Posted in Bird Photographs, Nature, Paynes Prairie Preserve State Park, Wildlife | Tagged , , , , , | 4 Comments

Snow Covered, Angry Bluebird

Angry-Snow-Covered-BluebirdWe are experiencing some winter weather in Virginia this week. Saturday evening, we had a little snow. Yesterday and today are very cold, never getting higher than the low 20s. The wind was blowing all day yesterday with gusts above 60 mph. Brrrr.

This evening, we are expecting up to 8 inches of snow. It will look beautiful outside my window tomorrow, even if we get half of what is predicted. In anticipation, I have two cameras ready to capture it in time-lapse video (from home, a good place to be). It should be good practice of another element of photography.

The cold winter weather and snow reminded me of one of my favorite winter images (above), shot a few of years ago. The snow covered, male Bluebird looked cold and angry. The bird’s head-on stare, irritated expression and the dusting of snow flakes made the image special. The next day, I was able to photograph the Bluebird again, but this time on a snow covered limb (below). He hammed it up for me again.

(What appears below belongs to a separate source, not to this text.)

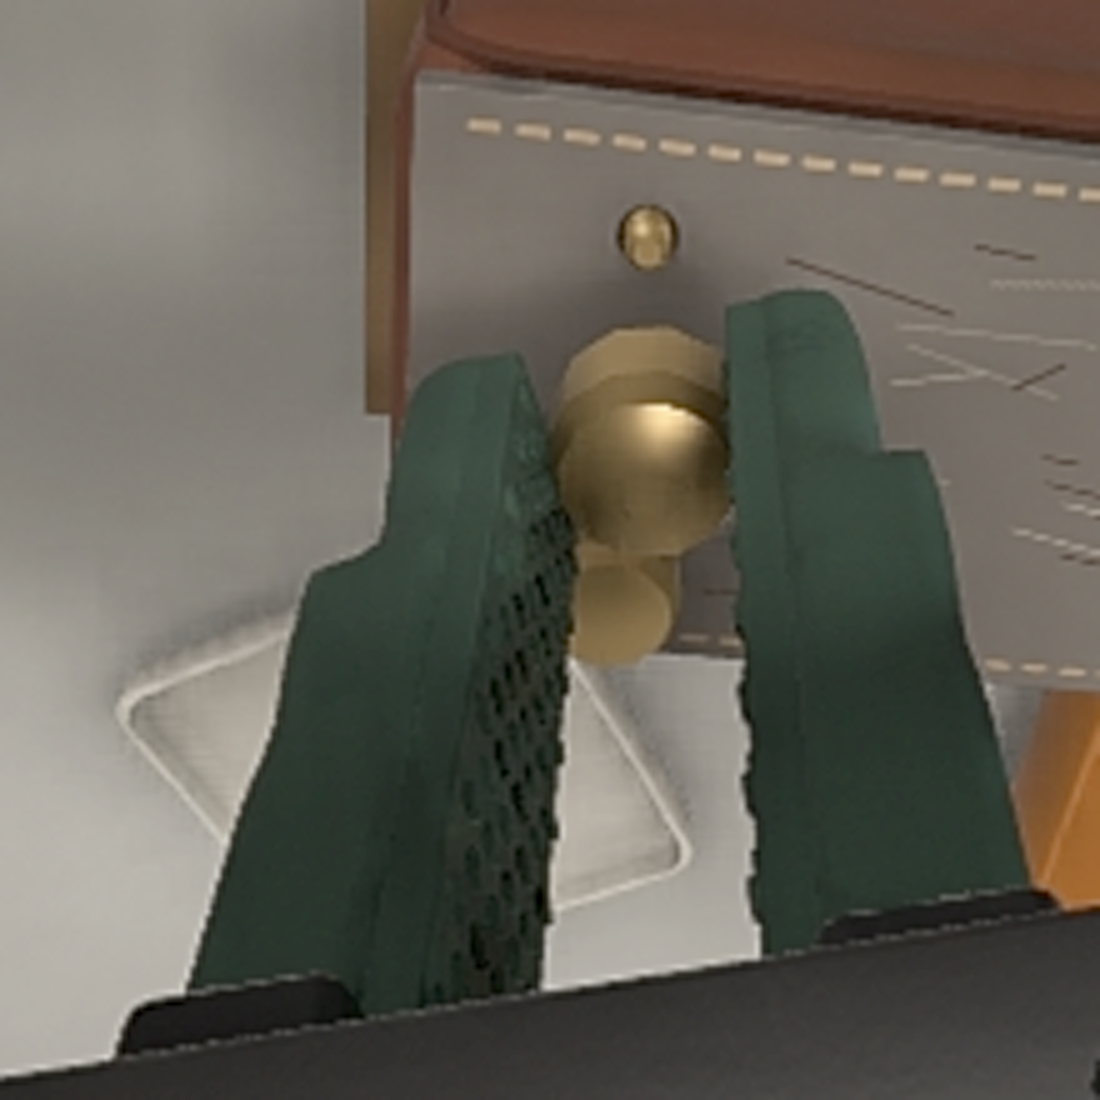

Bluebird-in-the-Snow Both of the images were photographed with a Nikon D300 and 80-400mm lens.

One of the things I love about photography is being able to see and enjoy someone or something that would only be a memory. Memories are wonderful, but when accompanied by a good photograph, the memory and experience is better remembered and seen in your mind’s eye.

Photographs also capture a moment in time and provide a slice of the ever changing detail that otherwise may have been missed. My image of the angry Bluebird is a good example. I would have missed seeing the Bluebird’s frown, if I had not captured it in my camera. Another appreciated benefit of photography is being to share what I see with others. I hope you enjoy these images as much as I do.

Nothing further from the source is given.